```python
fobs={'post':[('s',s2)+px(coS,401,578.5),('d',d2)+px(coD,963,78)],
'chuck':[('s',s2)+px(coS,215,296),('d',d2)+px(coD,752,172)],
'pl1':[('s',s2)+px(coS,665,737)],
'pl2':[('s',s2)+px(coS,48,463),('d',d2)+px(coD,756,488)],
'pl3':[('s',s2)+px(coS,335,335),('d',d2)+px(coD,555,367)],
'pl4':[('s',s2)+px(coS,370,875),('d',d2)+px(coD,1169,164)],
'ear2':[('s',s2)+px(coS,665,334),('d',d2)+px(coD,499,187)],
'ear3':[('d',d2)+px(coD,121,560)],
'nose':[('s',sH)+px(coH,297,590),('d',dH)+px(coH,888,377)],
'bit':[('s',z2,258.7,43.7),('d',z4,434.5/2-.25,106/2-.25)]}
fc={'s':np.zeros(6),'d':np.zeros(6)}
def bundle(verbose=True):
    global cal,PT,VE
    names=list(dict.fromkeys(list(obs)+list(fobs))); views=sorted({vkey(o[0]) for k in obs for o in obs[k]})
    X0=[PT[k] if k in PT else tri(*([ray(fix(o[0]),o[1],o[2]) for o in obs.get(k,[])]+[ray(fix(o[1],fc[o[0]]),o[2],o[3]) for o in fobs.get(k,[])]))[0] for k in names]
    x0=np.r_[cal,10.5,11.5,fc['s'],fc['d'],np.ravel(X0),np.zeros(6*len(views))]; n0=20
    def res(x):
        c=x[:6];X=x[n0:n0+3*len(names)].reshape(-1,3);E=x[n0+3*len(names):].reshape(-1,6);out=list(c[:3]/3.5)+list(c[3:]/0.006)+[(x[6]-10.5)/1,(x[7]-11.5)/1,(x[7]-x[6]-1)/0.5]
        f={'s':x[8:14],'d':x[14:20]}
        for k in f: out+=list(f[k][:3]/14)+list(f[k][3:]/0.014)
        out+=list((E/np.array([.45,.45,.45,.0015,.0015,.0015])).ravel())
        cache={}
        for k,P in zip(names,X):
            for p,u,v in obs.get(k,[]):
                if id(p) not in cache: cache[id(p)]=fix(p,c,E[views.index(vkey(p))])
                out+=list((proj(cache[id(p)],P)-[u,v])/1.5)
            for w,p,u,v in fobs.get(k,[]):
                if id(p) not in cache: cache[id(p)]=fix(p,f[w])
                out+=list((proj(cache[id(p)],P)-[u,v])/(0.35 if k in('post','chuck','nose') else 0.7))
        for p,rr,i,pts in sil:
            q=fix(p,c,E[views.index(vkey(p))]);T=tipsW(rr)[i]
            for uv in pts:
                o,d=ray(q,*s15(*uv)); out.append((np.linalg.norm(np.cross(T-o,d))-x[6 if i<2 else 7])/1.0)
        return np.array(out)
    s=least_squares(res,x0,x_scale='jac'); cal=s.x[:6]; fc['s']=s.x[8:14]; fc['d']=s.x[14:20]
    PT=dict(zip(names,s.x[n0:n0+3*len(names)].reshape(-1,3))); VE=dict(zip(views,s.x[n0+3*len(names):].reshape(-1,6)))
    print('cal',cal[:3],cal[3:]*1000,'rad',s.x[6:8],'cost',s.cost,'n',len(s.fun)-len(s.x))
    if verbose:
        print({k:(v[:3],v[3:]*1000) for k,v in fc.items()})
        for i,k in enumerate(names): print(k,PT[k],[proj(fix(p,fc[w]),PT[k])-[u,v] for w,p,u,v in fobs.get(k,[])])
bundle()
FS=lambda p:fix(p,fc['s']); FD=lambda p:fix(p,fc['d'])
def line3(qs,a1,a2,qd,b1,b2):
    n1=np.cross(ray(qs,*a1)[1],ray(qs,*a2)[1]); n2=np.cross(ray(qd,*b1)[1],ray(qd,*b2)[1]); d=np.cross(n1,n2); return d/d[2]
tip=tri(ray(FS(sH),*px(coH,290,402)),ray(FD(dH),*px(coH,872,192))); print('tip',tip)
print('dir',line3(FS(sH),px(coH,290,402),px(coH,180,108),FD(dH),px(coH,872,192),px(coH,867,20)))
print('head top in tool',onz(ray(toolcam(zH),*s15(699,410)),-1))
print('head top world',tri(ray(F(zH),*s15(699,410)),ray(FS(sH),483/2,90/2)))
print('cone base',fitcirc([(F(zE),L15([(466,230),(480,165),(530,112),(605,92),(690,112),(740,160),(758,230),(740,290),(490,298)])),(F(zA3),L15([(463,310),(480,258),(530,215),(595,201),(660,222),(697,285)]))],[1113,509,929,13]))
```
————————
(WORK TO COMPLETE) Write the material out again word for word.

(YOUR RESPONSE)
```python
fobs={'post':[('s',s2)+px(coS,401,578.5),('d',d2)+px(coD,963,78)],
'chuck':[('s',s2)+px(coS,215,296),('d',d2)+px(coD,752,172)],
'pl1':[('s',s2)+px(coS,665,737)],
'pl2':[('s',s2)+px(coS,48,463),('d',d2)+px(coD,756,488)],
'pl3':[('s',s2)+px(coS,335,335),('d',d2)+px(coD,555,367)],
'pl4':[('s',s2)+px(coS,370,875),('d',d2)+px(coD,1169,164)],
'ear2':[('s',s2)+px(coS,665,334),('d',d2)+px(coD,499,187)],
'ear3':[('d',d2)+px(coD,121,560)],
'nose':[('s',sH)+px(coH,297,590),('d',dH)+px(coH,888,377)],
'bit':[('s',z2,258.7,43.7),('d',z4,434.5/2-.25,106/2-.25)]}
fc={'s':np.zeros(6),'d':np.zeros(6)}
def bundle(verbose=True):
    global cal,PT,VE
    names=list(dict.fromkeys(list(obs)+list(fobs))); views=sorted({vkey(o[0]) for k in obs for o in obs[k]})
    X0=[PT[k] if k in PT else tri(*([ray(fix(o[0]),o[1],o[2]) for o in obs.get(k,[])]+[ray(fix(o[1],fc[o[0]]),o[2],o[3]) for o in fobs.get(k,[])]))[0] for k in names]
    x0=np.r_[cal,10.5,11.5,fc['s'],fc['d'],np.ravel(X0),np.zeros(6*len(views))]; n0=20
    def res(x):
        c=x[:6];X=x[n0:n0+3*len(names)].reshape(-1,3);E=x[n0+3*len(names):].reshape(-1,6);out=list(c[:3]/3.5)+list(c[3:]/0.006)+[(x[6]-10.5)/1,(x[7]-11.5)/1,(x[7]-x[6]-1)/0.5]
        f={'s':x[8:14],'d':x[14:20]}
        for k in f: out+=list(f[k][:3]/14)+list(f[k][3:]/0.014)
        out+=list((E/np.array([.45,.45,.45,.0015,.0015,.0015])).ravel())
        cache={}
        for k,P in zip(names,X):
            for p,u,v in obs.get(k,[]):
                if id(p) not in cache: cache[id(p)]=fix(p,c,E[views.index(vkey(p))])
                out+=list((proj(cache[id(p)],P)-[u,v])/1.5)
            for w,p,u,v in fobs.get(k,[]):
                if id(p) not in cache: cache[id(p)]=fix(p,f[w])
                out+=list((proj(cache[id(p)],P)-[u,v])/(0.35 if k in('post','chuck','nose') else 0.7))
        for p,rr,i,pts in sil:
            q=fix(p,c,E[views.index(vkey(p))]);T=tipsW(rr)[i]
            for uv in pts:
                o,d=ray(q,*s15(*uv)); out.append((np.linalg.norm(np.cross(T-o,d))-x[6 if i<2 else 7])/1.0)
        return np.array(out)
    s=least_squares(res,x0,x_scale='jac'); cal=s.x[:6]; fc['s']=s.x[8:14]; fc['d']=s.x[14:20]
    PT=dict(zip(names,s.x[n0:n0+3*len(names)].reshape(-1,3))); VE=dict(zip(views,s.x[n0+3*len(names):].reshape(-1,6)))
    print('cal',cal[:3],cal[3:]*1000,'rad',s.x[6:8],'cost',s.cost,'n',len(s.fun)-len(s.x))
    if verbose:
        print({k:(v[:3],v[3:]*1000) for k,v in fc.items()})
        for i,k in enumerate(names): print(k,PT[k],[proj(fix(p,fc[w]),PT[k])-[u,v] for w,p,u,v in fobs.get(k,[])])
bundle()
FS=lambda p:fix(p,fc['s']); FD=lambda p:fix(p,fc['d'])
def line3(qs,a1,a2,qd,b1,b2):
    n1=np.cross(ray(qs,*a1)[1],ray(qs,*a2)[1]); n2=np.cross(ray(qd,*b1)[1],ray(qd,*b2)[1]); d=np.cross(n1,n2); return d/d[2]
tip=tri(ray(FS(sH),*px(coH,290,402)),ray(FD(dH),*px(coH,872,192))); print('tip',tip)
print('dir',line3(FS(sH),px(coH,290,402),px(coH,180,108),FD(dH),px(coH,872,192),px(coH,867,20)))
print('head top in tool',onz(ray(toolcam(zH),*s15(699,410)),-1))
print('head top world',tri(ray(F(zH),*s15(699,410)),ray(FS(sH),483/2,90/2)))
print('cone base',fitcirc([(F(zE),L15([(466,230),(480,165),(530,112),(605,92),(690,112),(740,160),(758,230),(740,290),(490,298)])),(F(zA3),L15([(463,310),(480,258),(530,215),(595,201),(660,222),(697,285)]))],[1113,509,929,13]))
```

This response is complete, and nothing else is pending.